Последней остановкой на пути был Ханой — столица Вьетнама. Местный аэропорт оказался самым скромным из мной увиденных и представлял из себя лишь небольшой павильончик без всяких изысков, хорошо, что хоть со скамейками. Примерно как «Внуково-2», только раза в два меньше. Из него можно было спокойно выйти на летное поле и погулять, правда, в небольшой зоне перед фасадной частью. Неожиданно Алексеич заметил, что к зданию подруливает только что приземлившийся огромный американский военно-транспортный самолет типа «Геркулеса». Из гигантской машины выбрались с десяток американских военных чинов и примерно столько же морских пехотинцев в военной форме и белых перчатках. Вообще-то, учитывая отсутствие дипломатических отношений между двумя странами, такой визит военного самолета показался нам очень странным. Тем более что на летное поле выехали несколько машин с вьетнамскими военными, которые довольно дружелюбно приветствовали американцев.

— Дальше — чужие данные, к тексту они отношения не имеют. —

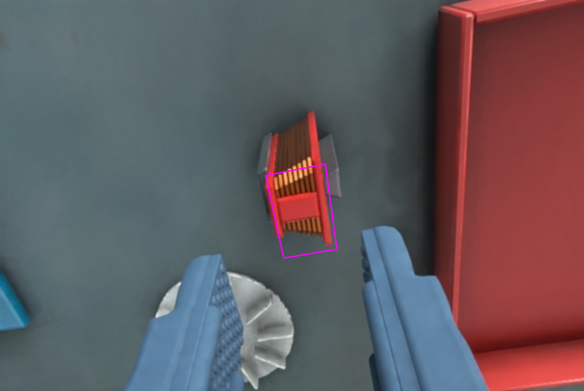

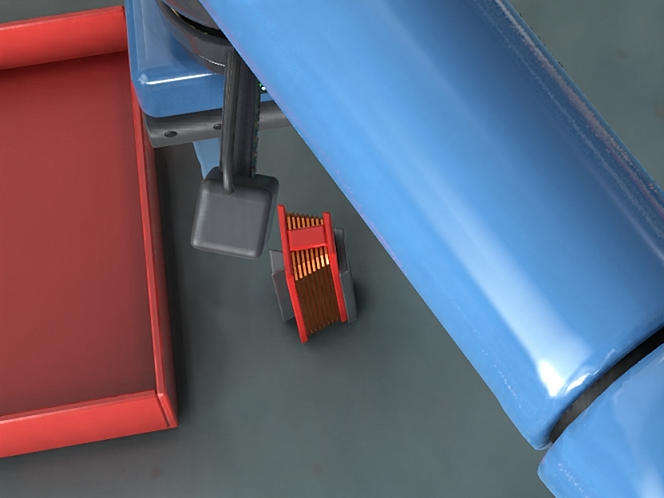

Из грузовика, что сопровождали машины, были выгружены оранжевые контейнеры, которые американские солдаты торжественно приняли, накрыли государственными флагами и понесли в «Геркулес». Высшие чины расписались в каких-то бумагах, еще раз отдали честь друг другу, и вьетнамцы уехали. А американцы отправились в здание аэропорта — ждать, пока дадут сигнал на вылет. Мы тут же спросили у пожилого американского полковника, чем вызвано такое потепление отношений между США и Вьетнамом, на что тот ответил, что никакого потепления нет. «Это мы своих забираем», — пояснил он. Ну, тут уж даже нам стало понятно, что вьетнамцы передавали бывшим противникам останки погибших американских солдат. Судя по количеству контейнеров, их было довольно много. На этой грустной ноте мой рассказ о Ханое заканчивается. Через полчасика «Геркулес» взял курс на Штаты, а наш аэрофлотовский «Ил-86» — на Хо-Ши-Мин. Кстати, в пути нас очень вкусно покормили восточной едой, адаптированной под европейские желудки.
Хо-Ши-Мин раньше назывался Сайгоном, и многие вьетнамцы даже спустя двадцать лет после его переименования звали его именно так. Даже продавались значки со старым названием и майки с надписью Hard Rock Cafe Saigon, хотя никакого «Хард-рок кафе» там по определению быть не могло, хотя бы из-за отсутствия дипломатических отношений между Вьетнамом и Штатами. Правда, когда дело касалось денег, всякая политика отходила на второй план. Поэтому повсюду продавались майки с американским флагом и портретами президентов, джинсы, сделанные «под Америку», всякая US-символика… А что касалось доллара, то он вообще был валютой номер один.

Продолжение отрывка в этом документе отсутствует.